Switzerland is like that. It's highly unique among the larger European countries and because of that rare difference, it would make an otherwise simple pattern of, for the most part, tighter gun laws = less gun-related incidents into a more complex one. Not that it would have the power to instantly flip that around, but it could muddle things a little.
I believe I have stated that correctly, but feel free to say if I was off anywhere, RM or anyone else.
Personally, I think that if we aren't going to enact tighter gun control, the only other thing to do is focus on why we have so many shootings. Of course, the ones that get the most media attention are the sensational shootings by some psychopath with delusions of grandeur, but most of the gun violence that goes down in this country isn't like that. And those who are truly insane probably will attempt it no matter how difficult it would be to do since that's all they want to do in life. However, most criminals aren't criminals because they're the Joker and just enjoy the thrill of the hunt, unless, ironically, they're wealthy and bored and know they can get away with it and are just in it for the power trip. Luckily, most people aren't rich. Unfortunately, that leads to the much more common reasons, the Walter White-style story of being stuck between a rock and a hard place and having nowhere else to go and no way out and no way to provide for themselves or their family. Because related to having such a high gun-crime rate is that we have the most prisoners in the world. So now we have the full cycle:
1) Lots of poor people with no safety-net resort to crime to make a living.

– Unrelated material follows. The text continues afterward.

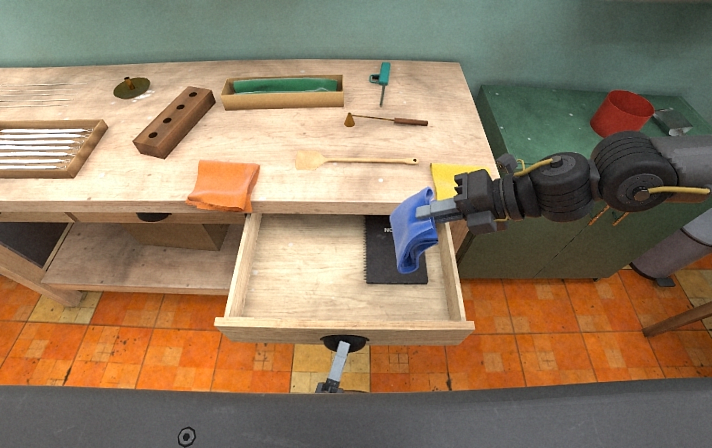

2) They get arrested and enter the incarceration system for years and years.
3) That's thousands of people, most of which are minorities, costing a lot of money to just to rot behind bars, often not getting an education, not contributing to the workforce or economy, not desiring to become good citizens or trust the system since it abandoned them in the first place.

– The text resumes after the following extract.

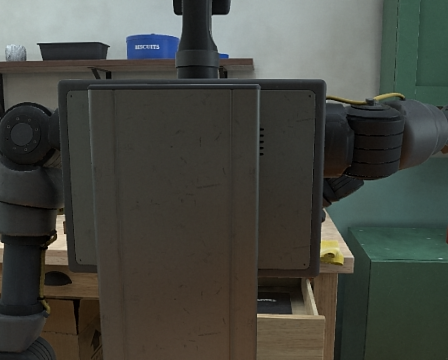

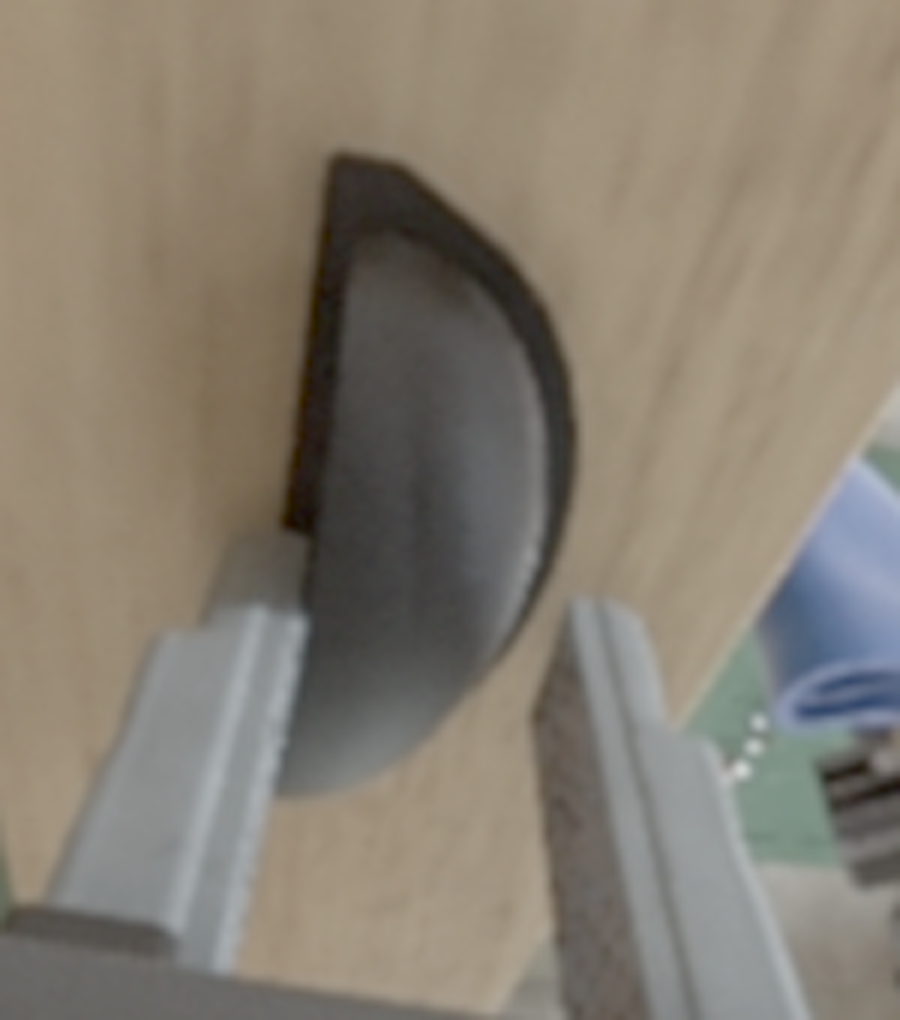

4) All the money that could go towards bettering the lives of our poorest people instead goes towards the prison-industrial complex or military-industrial complex.
5) Wind up back at the start, worse off each time.
A lot of European countries avoid this entirely by pretty much doing the opposite every step of the way, caring for their most vulnerable instead of spending billions on prisons or armies.
And there you have my left-wingnut conspiracy theory for what's wrong with America.
Also, Fifths, if the mention of Moloch is a Howl reference, nice use of high school literature in your argument. That's not sarcasm, seriously.